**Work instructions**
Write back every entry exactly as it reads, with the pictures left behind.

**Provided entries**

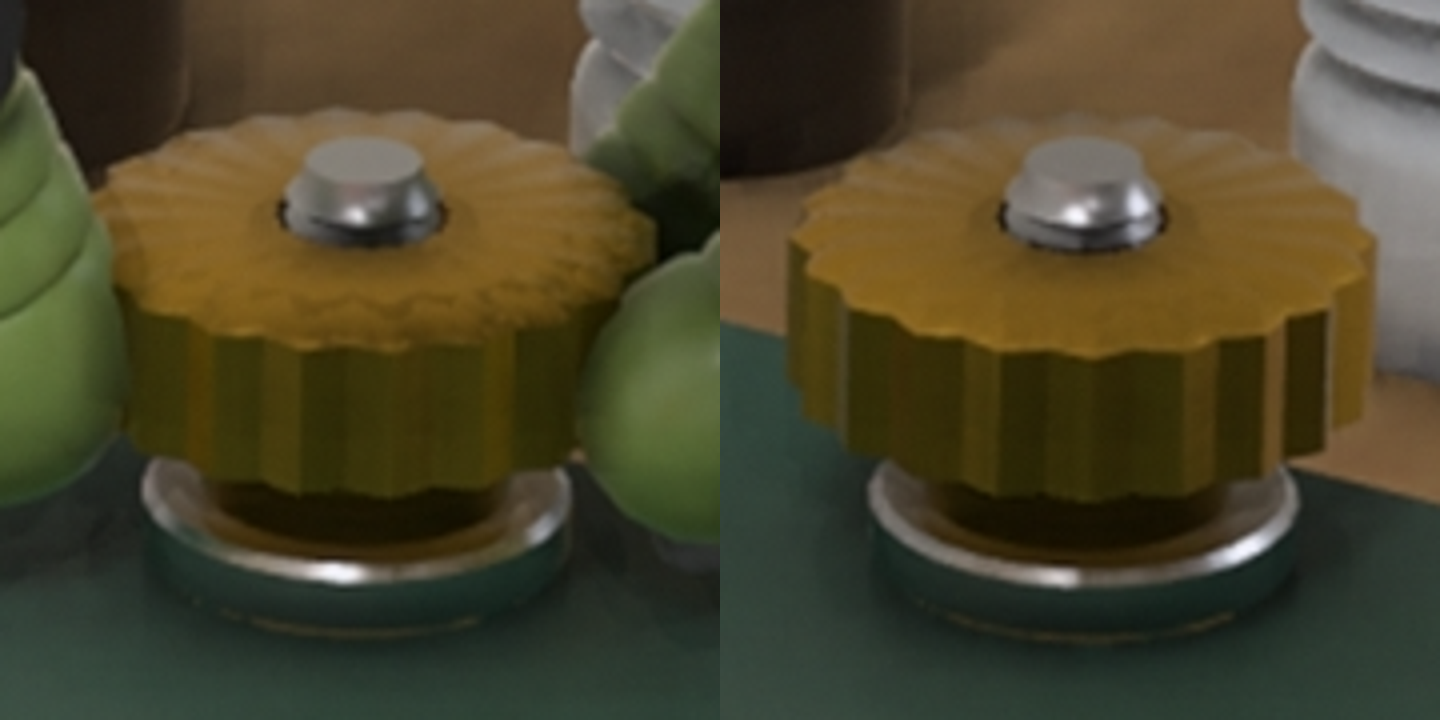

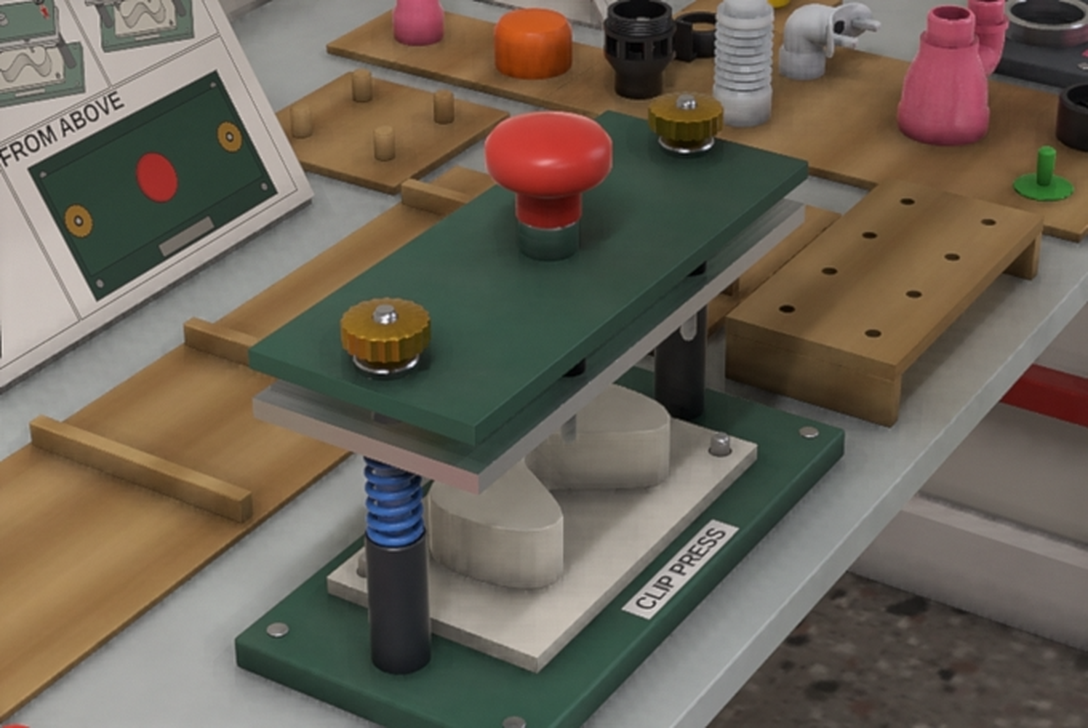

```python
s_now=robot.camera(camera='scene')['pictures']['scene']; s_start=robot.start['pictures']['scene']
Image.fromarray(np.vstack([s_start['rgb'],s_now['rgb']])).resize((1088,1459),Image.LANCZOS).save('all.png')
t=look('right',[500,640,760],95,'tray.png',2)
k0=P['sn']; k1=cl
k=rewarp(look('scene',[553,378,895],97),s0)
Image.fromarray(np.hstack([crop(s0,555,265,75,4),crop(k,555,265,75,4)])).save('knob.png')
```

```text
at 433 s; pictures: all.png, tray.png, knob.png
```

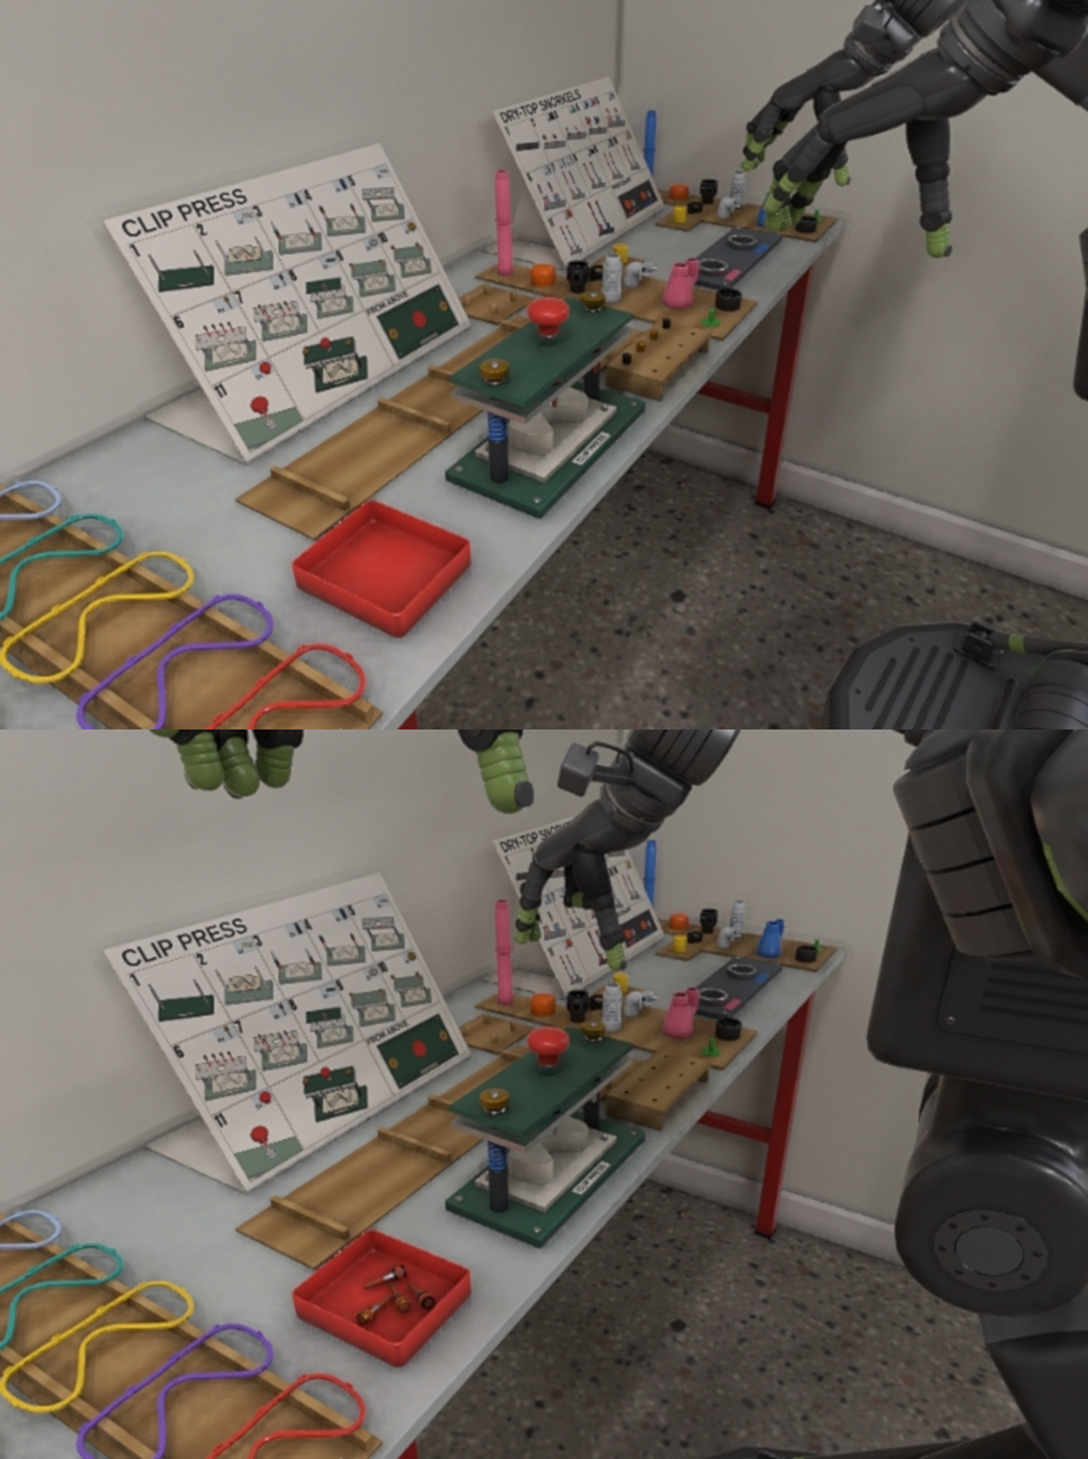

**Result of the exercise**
```python
s_now=robot.camera(camera='scene')['pictures']['scene']; s_start=robot.start['pictures']['scene']
Image.fromarray(np.vstack([s_start['rgb'],s_now['rgb']])).resize((1088,1459),Image.LANCZOS).save('all.png')
t=look('right',[500,640,760],95,'tray.png',2)
k0=P['sn']; k1=cl
k=rewarp(look('scene',[553,378,895],97),s0)
Image.fromarray(np.hstack([crop(s0,555,265,75,4),crop(k,555,265,75,4)])).save('knob.png')
```

```text
at 433 s; pictures: all.png, tray.png, knob.png
```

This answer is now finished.